Una volta si chiamavano assistenti, infermieri. Oggi, nell’era della consapevolezza aumentata, si sono evoluti. Si chiamano “giver”. Per esempio, c’è la figura del “care-giver”, ovvero colui che dà attenzioni e cure particolari a chi ne ha bisogno. Penso a coloro che si occupano di accudire i malati di Alzheimer e non solo. Il “care-giver” non ha infatti la funzione di mera assistenza fisiologica, ma si prende cura di tutta la sfera affettiva ed emozionale sia del malato che della sua famiglia, spesso sopraffatta da un carico di pesanti incombenze sociali, materiali, economiche ed emotive non indifferente, che non è preparata ad affrontare. Angeli di cui si percepisce il reale valore solo quando se ne ha bisogno.

C’è tuttavia un aspetto della malattia che forse il “care-giver” non è preparato ad affrontare. La disabilità, spesso, non elimina gli istinti scatenati dalla normale routine fisiologico-ormonale del corpo. E sappiamo tutti molto bene, al di là delle ipocrisie, quanto queste esigenze sappiano farsi pressanti fino quasi a divorare i pensieri di chi non riesce a soddisfarle. La sessualità è una componente fondamentale della nostra biologia, che si può esprimere nella dimensione dell’amore ma che non necessariamente si esaurisce in essa. Una componente volutamente sottovalutata, mortificata e anzi, nel tempo, oggetto di una demonizzazione che non rende giustizia della nobile funzione che esplica. Una forza che si sprigiona, volenti o nolenti, incanalandosi dentro un alveo elettivo o, se imbrigliata, seguendo pertugi e valichi che portano ad esiti spesso disastrosi, siano essi degradanti e pericolosi dal punto di vista sociale, o devastanti e patologici dal punto di vista psicologico.

Ma c’è chi si batte perché, almeno nell’ambito della disabilità, la sessualità venga riconosciuta come un diritto, al pari di quelli garantiti e tutelati dai trattati fondanti del vivere civile e dalle Costituzioni. Del resto, la stessa storia dei diritti è una evoluzione costante di riconoscimenti sempre più estesi alle esigenze individuali, che sono cresciuti di pari passo con l’evoluzione della consapevolezza e della civiltà. Parliamo dei “love-giver”, i quali ritengono che, al pari di altri paesi, anche in Italia siano maturi i tempi per pensare al riconoscimento del diritto del disabile ad avere una vita sessuale, se non proprio normale, almeno sufficiente a permettergli di affrontare la quotidianità con più serenità.

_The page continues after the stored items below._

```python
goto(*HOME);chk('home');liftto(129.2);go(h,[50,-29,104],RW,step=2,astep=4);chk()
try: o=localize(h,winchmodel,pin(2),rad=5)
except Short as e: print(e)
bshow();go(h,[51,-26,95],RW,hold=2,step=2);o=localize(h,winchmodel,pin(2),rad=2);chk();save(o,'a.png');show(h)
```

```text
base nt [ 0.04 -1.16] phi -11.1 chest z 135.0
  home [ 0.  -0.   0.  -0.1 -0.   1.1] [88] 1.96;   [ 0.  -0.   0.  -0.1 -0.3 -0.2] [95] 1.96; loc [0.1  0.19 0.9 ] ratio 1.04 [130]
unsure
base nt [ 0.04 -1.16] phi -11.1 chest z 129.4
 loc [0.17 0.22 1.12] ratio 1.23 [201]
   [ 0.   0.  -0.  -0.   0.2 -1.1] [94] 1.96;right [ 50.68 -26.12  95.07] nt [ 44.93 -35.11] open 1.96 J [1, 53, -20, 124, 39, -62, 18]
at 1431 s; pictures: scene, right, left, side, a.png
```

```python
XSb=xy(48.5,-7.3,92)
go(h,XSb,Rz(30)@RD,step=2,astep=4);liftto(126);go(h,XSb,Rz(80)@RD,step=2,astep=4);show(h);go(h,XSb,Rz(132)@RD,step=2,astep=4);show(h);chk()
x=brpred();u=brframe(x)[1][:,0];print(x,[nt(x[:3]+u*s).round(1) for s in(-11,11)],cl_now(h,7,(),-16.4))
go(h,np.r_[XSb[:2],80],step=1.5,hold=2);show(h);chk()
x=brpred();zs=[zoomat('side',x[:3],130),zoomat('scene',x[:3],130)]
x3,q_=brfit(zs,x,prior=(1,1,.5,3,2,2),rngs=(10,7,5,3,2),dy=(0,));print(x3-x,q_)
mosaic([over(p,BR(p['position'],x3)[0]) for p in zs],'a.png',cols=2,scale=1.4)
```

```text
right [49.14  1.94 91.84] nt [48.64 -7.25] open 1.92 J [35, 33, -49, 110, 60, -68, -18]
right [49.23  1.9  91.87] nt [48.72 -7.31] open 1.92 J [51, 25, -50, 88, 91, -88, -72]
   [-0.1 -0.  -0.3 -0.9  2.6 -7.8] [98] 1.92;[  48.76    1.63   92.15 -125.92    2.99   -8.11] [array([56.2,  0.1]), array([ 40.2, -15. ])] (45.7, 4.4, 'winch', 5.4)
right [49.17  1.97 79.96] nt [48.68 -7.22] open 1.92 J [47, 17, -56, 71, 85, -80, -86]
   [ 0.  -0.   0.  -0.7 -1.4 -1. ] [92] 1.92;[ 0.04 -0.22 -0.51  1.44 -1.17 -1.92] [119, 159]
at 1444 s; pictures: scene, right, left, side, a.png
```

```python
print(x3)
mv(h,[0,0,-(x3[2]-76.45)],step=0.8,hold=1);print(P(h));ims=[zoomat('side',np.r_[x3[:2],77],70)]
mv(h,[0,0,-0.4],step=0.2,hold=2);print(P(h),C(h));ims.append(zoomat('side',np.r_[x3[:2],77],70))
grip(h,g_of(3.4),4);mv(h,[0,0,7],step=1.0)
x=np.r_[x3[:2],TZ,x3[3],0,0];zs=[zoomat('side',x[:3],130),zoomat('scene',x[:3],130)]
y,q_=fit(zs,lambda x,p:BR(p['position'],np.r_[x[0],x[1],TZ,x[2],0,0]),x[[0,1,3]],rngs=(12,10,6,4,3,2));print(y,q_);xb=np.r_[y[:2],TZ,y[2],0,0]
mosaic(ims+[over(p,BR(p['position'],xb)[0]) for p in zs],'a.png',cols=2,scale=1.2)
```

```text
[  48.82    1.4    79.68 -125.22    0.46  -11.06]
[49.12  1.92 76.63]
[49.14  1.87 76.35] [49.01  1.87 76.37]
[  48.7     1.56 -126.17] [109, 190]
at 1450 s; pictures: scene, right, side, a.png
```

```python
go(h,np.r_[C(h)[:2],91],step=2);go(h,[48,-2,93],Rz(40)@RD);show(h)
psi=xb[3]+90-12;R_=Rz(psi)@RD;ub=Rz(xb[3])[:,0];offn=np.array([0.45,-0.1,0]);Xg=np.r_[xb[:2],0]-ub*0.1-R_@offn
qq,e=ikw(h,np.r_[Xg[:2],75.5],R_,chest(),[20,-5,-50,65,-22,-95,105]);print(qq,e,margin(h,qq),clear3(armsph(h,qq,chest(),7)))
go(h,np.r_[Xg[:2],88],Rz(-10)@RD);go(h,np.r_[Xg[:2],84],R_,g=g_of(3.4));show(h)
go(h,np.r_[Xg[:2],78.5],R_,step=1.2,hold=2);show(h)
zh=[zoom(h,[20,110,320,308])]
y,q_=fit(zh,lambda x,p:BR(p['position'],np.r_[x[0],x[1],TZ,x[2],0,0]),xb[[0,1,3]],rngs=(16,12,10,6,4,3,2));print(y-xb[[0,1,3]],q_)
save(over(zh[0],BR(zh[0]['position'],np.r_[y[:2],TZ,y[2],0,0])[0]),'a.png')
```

Certo, un disabile in Italia ha molti problemi, a cominciare dalle barriere architettoniche, dall’adeguamento delle strutture socio-sanitarie, passando per l’insufficienza dei sussidi economici e così via, ma questo non significa che, a maggior ragione, non possa trovare in un “love-giver” (il quale ha un’etica rigorosa, come si conviene a chi deve rapportarsi con la parte più profonda, intima e sensibile degli altri) quel momento di pace che può permettergli di superare ostacoli diversamente insormontabili, che rendono ancora più difficile la sua condizione.

Debora De Angelis, una ragazza che non si può certo definire piena di tabù, da tempo ha deciso di condurre una battaglia per creare consapevolezza intorno a questo problema. Una sfida che in Italia, per ragioni diciamo così storiche e geo-politiche, non si presenta affatto facile…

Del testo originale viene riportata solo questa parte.